Advice: Marry for Sex or Stability?Posted: September 1, 2015
Dear Miss Sunshine and Shy Desi Boy,
I’m in a bit of a dilemma and need your help. I’ve been introduced to three boys as potential marriage prospects (rishtas). I am not attracted to two of them and find it hard to imagine having sex with either of them. While both boys are virgins and have very good careers and other good attributes, I don’t have a very open relationship with them in terms of communication. They are of a traditional mindset which I am not.
The third boy whom I’ve been introduced to is not a virgin and is also not well settled in his career. He has had sex with many women before. However, I am very attracted to him and can imagine myself having sex with him. The only problem is that I am a virgin and find it hard to trust him with his past sexual history and am worried he may cheat within marriage. I have been able to talk to him about everything from money to even how frequent he would like sex with me if we do get married as well as his previous sexual history and my concerns regarding the same.
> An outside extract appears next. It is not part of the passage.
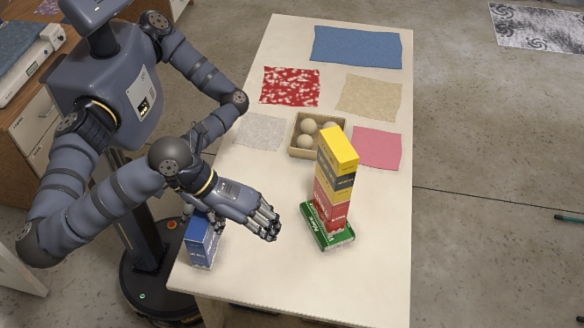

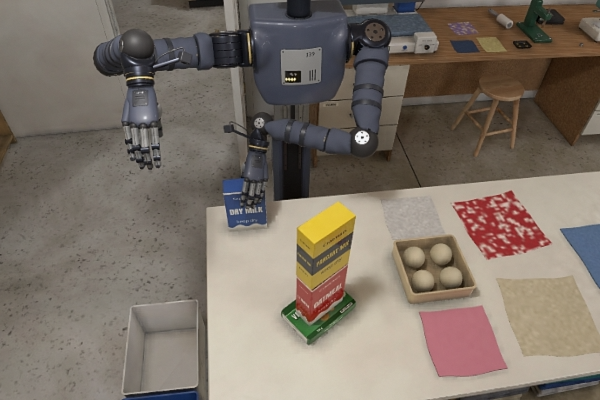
Is attraction very important to enjoy sex? Do you think it is possible to have a fulfilling relationship with someone you are not attracted to? I know financial stability is also important. I’m just confused as to whether I should marry for money and comfort or marry for love…considering life it not really a fairytale.
Thank you for your help.
Sex or Stability
Miss Sunshine replies:
You can have both sex and stability, but there is no guarantee of either. Personal finances have cycles of boom and bust just like sexual passion. If there is anything I’ve come to understand about the nature of good relationships it’s that the things that make them last are not the things that necessarily make life easy or comfortable. Lasting marriages require a commitment to make them last, first and foremost. Lasting and happy marriages also require deep mutual respect, dedication to reciprocity and mutual fulfillment, and values and lifestyle habits that are harmonious. Sexual attraction is very important, but that too is contingent and unstable it can grow and it can shrink.
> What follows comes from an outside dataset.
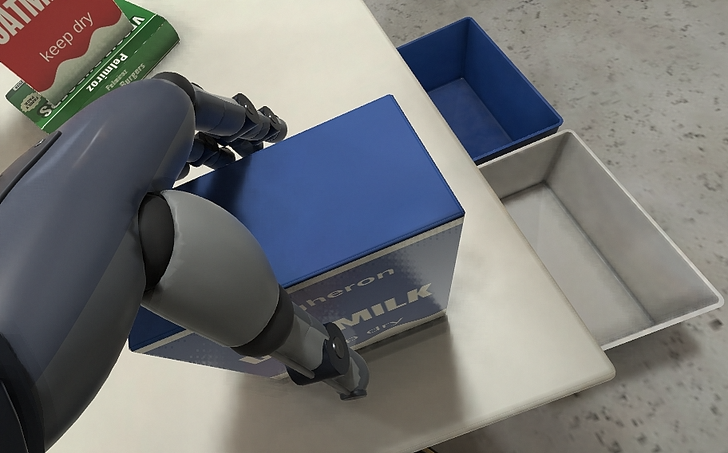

You are right to be worried about sex, and I don’t think you should marry someone for whom you hold no sexual attraction, but sexual desire can be generated and nurtured. It’s just that you can’t know these things until you’ve tried. Your approach leaves you with a number of blind spots and so you’ve resorted to trying to make educated guesses in the place of informed decisions. You can’t possibly estimate one man’s fidelity based on the number of women he’s slept with. Very good careers can mean very little if someone is irresponsible with money.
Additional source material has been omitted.